不動産投資の「ROI」とは?
ROIが高い物件を選んだほうがいい?
2023年12月08日
不動産投資について調べたり、実際に不動産投資をしていたりすると、「ROI」という言葉を耳にすることがあるでしょう。
ROIは不動産投資の効果を示す指標のひとつです。どういう指標なのか、計算方法など、詳しく解説します。
ROIは投資金額の回収率を示す指標
ROIとは、投資した金額をどのくらい効率よく回収できているかを示す「投資利益率」のこと。

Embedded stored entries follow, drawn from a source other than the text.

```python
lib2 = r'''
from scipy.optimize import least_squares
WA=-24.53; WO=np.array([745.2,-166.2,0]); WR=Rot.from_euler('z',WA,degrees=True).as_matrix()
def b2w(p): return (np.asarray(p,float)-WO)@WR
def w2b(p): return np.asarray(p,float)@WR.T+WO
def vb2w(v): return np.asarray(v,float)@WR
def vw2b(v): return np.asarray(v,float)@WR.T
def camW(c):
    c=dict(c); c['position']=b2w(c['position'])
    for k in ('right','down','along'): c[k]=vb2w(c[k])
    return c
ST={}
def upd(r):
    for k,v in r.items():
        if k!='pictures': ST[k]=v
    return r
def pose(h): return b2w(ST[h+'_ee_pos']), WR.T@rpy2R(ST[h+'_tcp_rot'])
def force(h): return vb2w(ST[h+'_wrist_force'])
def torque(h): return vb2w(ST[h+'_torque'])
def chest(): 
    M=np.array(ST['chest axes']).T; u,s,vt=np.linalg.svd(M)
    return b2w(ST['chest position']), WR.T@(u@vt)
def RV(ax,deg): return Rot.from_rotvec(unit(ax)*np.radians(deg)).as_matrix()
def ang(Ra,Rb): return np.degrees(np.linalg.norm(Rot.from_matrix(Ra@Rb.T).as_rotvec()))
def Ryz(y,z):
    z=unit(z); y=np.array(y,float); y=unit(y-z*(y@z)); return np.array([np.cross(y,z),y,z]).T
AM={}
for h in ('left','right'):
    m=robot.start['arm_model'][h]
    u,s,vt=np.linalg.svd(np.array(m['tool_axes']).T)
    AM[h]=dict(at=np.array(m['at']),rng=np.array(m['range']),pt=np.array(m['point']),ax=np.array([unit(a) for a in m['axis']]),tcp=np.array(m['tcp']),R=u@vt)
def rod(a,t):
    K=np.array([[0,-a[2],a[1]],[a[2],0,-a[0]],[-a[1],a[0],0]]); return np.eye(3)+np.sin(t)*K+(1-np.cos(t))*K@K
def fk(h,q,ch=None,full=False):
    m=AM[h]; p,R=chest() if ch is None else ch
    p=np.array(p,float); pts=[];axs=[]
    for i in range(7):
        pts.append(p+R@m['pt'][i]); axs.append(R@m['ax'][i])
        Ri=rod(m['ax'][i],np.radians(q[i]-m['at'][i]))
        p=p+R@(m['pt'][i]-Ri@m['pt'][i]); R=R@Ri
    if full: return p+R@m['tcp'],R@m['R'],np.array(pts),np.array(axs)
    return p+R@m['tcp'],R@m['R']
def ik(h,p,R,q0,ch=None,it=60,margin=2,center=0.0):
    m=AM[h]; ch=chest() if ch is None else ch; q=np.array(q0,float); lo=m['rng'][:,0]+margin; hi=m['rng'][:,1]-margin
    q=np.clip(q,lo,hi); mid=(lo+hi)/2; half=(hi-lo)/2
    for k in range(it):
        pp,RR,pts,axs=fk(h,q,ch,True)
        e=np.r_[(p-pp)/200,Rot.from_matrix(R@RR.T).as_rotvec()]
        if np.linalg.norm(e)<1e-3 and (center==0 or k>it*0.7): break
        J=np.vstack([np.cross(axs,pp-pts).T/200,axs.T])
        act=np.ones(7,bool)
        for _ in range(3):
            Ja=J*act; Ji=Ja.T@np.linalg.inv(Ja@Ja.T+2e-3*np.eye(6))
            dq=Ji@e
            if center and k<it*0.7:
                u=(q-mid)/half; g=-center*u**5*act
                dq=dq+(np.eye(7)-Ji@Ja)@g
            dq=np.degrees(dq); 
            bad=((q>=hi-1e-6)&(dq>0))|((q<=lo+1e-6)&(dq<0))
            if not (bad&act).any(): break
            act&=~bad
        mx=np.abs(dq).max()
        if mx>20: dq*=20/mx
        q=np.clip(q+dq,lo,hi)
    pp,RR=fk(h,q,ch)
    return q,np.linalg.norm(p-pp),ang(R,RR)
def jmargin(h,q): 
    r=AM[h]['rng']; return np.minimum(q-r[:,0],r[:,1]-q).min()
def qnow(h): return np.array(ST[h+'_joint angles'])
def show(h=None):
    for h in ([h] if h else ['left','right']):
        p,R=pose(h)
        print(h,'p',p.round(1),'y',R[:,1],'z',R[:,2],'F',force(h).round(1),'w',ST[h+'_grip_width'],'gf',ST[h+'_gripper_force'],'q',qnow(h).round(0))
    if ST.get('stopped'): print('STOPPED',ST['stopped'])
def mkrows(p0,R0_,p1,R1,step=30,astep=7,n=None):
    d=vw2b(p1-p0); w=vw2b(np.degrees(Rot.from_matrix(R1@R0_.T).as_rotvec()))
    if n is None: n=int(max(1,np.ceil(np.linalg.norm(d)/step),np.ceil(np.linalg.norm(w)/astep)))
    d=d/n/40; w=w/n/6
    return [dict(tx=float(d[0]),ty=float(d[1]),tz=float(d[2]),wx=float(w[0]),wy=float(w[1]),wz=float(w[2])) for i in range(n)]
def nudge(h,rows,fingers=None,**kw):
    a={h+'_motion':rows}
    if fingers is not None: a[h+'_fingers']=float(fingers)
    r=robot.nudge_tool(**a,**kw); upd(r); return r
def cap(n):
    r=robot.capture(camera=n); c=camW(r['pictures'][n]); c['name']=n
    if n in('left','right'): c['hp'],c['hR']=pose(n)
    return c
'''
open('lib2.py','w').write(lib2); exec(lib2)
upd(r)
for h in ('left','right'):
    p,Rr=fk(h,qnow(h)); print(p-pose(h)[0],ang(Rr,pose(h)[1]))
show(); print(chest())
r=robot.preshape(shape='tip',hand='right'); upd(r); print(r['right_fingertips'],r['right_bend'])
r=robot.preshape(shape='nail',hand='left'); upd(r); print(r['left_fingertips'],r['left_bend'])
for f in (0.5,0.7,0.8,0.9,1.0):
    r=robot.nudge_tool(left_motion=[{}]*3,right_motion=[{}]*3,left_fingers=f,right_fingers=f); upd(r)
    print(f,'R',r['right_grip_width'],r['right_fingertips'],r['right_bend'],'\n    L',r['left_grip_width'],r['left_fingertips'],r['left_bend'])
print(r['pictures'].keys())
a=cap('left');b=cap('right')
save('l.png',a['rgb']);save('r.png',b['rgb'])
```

「Return On Investment」の略語で、「アールオーアイ」または「ロイ」と読みます。
ROIの数値が高いほど、投資金額に対する収入の割合が大きくなります。つまり、効率のいい不動産投資ができているということです。
ROIの計算方法は、決して難しくありません。「年間キャッシュフロー÷物件の購入総額×100」で求められます。
年間キャッシュフローとは、1年間の家賃収入から修繕費・管理委託費・火災保険料・固定資産税・ローン返済額などの支出すべてを差し引いた金額です。また物件の購入総額には、購入時に必要な手数料や登録免許税なども含みます。
不動産投資でROIを利用すると、レバレッジ効果が分かりやすいというメリットがあります。2つの投資用物件でどちらが儲かるのかを比較したい時に、それぞれのROIを計算してみれば一目瞭然でしょう。
ROIは実質利回りより現実に即した指標
不動産投資の世界では、ROIのほかにもさまざまな指標があります。ROIと似ているものとしては、「実質利回り」が上げられるでしょう。
ROIと実質利回りでは、どこがどのように違うのでしょうか。それぞれの計算式を見てみましょう。
・ROI 年間キャッシュフロー ÷ 物件の購入総額 × 100
・実質利回り (年間家賃収入 - 年間にかかる諸経費)÷ 物件の購入総額 × 100
実質利回りでは、年間家賃収入から差し引くのは物件の運用にかかった諸経費のみです。投資ローンの返済額は計算に入れません。
ROIでは、ローン返済額や固定資産税なども差し引いた「実際に手元に残るお金」で計算します。そのため、実質利回りより現実に即した指標といってもいいでしょう。
ただし、いくら現実的な指標といっても、気にしすぎてはいけません。たしかにROIは不動産投資で重要な指標のひとつですが、絶対的なものではないからです。
どれほど魅力的な投資用物件であっても、つねに満室ということはあり得ないでしょう。築年数が経てば、家賃を下げなければ入居者が集まらないといったこともあります。
空室が出る、家賃を値下げするといった状況の変化で、ROIの数値は変わってきます。特に物件の購入前は、利益を想定して計算するしかないので、実際に購入してから「思ったように利益が上がらない」ということも起こります。
投資ローンを変動金利で借りる場合、返済額も一定ではありません。金利が上がって返済額が高くなれば、当然のことながらキャッシュフローは悪化します。
キャッシュフローの変化によって、ROIの数値も変わってきます。ROIは絶対的な指標ではなく、つねに変化することをよく理解した上で、不動産投資の参考にしましょう。